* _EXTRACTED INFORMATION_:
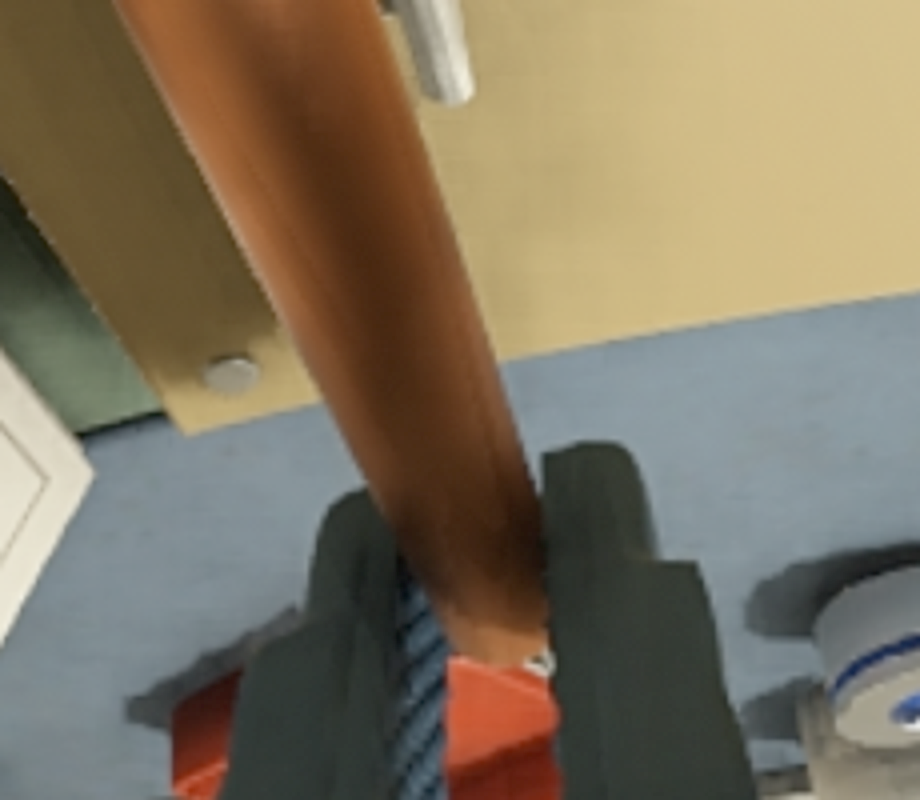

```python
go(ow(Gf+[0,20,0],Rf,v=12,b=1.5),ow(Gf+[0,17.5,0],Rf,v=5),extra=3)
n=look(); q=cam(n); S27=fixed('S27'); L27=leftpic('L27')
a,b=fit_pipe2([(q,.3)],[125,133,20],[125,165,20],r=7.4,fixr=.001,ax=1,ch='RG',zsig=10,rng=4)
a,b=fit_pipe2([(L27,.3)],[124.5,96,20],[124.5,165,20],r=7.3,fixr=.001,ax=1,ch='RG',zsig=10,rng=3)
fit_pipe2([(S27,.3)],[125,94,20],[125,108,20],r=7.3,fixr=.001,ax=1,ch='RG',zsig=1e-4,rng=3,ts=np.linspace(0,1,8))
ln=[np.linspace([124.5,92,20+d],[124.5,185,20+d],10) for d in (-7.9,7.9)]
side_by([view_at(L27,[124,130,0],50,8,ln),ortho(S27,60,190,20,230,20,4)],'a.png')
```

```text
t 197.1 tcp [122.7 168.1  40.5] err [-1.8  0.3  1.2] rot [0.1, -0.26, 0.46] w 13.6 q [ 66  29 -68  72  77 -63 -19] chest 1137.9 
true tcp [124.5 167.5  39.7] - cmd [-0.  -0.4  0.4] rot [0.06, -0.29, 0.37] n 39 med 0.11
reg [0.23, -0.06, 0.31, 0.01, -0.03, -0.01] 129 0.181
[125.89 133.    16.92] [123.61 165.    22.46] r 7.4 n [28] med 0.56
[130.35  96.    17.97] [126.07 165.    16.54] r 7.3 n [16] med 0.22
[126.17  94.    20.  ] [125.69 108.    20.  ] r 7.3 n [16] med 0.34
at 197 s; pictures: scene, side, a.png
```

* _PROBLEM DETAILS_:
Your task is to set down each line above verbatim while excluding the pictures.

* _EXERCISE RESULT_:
```python
go(ow(Gf+[0,20,0],Rf,v=12,b=1.5),ow(Gf+[0,17.5,0],Rf,v=5),extra=3)
n=look(); q=cam(n); S27=fixed('S27'); L27=leftpic('L27')
a,b=fit_pipe2([(q,.3)],[125,133,20],[125,165,20],r=7.4,fixr=.001,ax=1,ch='RG',zsig=10,rng=4)
a,b=fit_pipe2([(L27,.3)],[124.5,96,20],[124.5,165,20],r=7.3,fixr=.001,ax=1,ch='RG',zsig=10,rng=3)
fit_pipe2([(S27,.3)],[125,94,20],[125,108,20],r=7.3,fixr=.001,ax=1,ch='RG',zsig=1e-4,rng=3,ts=np.linspace(0,1,8))
ln=[np.linspace([124.5,92,20+d],[124.5,185,20+d],10) for d in (-7.9,7.9)]
side_by([view_at(L27,[124,130,0],50,8,ln),ortho(S27,60,190,20,230,20,4)],'a.png')
```

```text
t 197.1 tcp [122.7 168.1  40.5] err [-1.8  0.3  1.2] rot [0.1, -0.26, 0.46] w 13.6 q [ 66  29 -68  72  77 -63 -19] chest 1137.9 
true tcp [124.5 167.5  39.7] - cmd [-0.  -0.4  0.4] rot [0.06, -0.29, 0.37] n 39 med 0.11
reg [0.23, -0.06, 0.31, 0.01, -0.03, -0.01] 129 0.181
[125.89 133.    16.92] [123.61 165.    22.46] r 7.4 n [28] med 0.56
[130.35  96.    17.97] [126.07 165.    16.54] r 7.3 n [16] med 0.22
[126.17  94.    20.  ] [125.69 108.    20.  ] r 7.3 n [16] med 0.34
at 197 s; pictures: scene, side, a.png
```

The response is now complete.